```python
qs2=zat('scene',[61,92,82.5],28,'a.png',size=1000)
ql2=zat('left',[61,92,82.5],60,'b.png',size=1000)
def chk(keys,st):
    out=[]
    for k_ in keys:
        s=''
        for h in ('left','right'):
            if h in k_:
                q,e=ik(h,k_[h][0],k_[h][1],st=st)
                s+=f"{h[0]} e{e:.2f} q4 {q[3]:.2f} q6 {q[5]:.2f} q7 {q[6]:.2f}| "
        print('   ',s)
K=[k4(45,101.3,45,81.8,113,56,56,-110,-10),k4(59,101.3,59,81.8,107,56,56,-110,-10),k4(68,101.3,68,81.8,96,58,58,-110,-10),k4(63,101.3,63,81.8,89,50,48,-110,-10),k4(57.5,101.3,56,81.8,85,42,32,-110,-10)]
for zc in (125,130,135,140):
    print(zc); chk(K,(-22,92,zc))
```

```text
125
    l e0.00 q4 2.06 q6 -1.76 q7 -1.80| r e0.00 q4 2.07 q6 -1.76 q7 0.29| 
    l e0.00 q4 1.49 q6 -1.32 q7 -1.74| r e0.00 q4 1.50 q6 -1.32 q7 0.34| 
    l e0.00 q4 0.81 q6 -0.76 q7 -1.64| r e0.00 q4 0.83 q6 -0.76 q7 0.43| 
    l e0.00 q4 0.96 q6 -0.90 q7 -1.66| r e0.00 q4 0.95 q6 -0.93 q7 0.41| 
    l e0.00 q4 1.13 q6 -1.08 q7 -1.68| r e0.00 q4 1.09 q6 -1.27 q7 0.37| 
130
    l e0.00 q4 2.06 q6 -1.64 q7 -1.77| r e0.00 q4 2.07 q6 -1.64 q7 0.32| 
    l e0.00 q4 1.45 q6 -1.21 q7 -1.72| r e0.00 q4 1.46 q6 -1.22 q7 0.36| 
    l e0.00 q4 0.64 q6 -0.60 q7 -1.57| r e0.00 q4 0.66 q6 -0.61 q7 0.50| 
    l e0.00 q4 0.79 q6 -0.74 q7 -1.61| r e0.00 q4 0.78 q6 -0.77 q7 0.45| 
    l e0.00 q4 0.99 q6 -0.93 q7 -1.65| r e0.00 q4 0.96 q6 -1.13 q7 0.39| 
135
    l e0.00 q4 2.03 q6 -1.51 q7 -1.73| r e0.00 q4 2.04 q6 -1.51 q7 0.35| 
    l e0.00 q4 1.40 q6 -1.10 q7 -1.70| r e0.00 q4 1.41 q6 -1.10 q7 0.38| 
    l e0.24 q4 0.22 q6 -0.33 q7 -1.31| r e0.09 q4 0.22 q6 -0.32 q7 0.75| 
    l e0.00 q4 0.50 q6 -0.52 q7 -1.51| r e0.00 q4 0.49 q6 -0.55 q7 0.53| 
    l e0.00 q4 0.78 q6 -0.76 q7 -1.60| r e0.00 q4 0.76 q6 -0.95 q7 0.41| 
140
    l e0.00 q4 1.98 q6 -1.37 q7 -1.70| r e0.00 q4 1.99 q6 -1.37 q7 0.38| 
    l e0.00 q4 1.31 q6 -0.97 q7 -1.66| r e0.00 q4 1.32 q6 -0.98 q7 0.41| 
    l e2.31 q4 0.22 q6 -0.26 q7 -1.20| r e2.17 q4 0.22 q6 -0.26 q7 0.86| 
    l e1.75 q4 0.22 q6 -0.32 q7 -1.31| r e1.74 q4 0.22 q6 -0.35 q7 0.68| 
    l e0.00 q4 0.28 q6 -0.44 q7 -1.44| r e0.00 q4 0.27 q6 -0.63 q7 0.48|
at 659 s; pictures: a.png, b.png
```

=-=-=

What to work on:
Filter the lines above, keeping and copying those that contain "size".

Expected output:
qs2=zat('scene',[61,92,82.5],28,'a.png',size=1000)
ql2=zat('left',[61,92,82.5],60,'b.png',size=1000)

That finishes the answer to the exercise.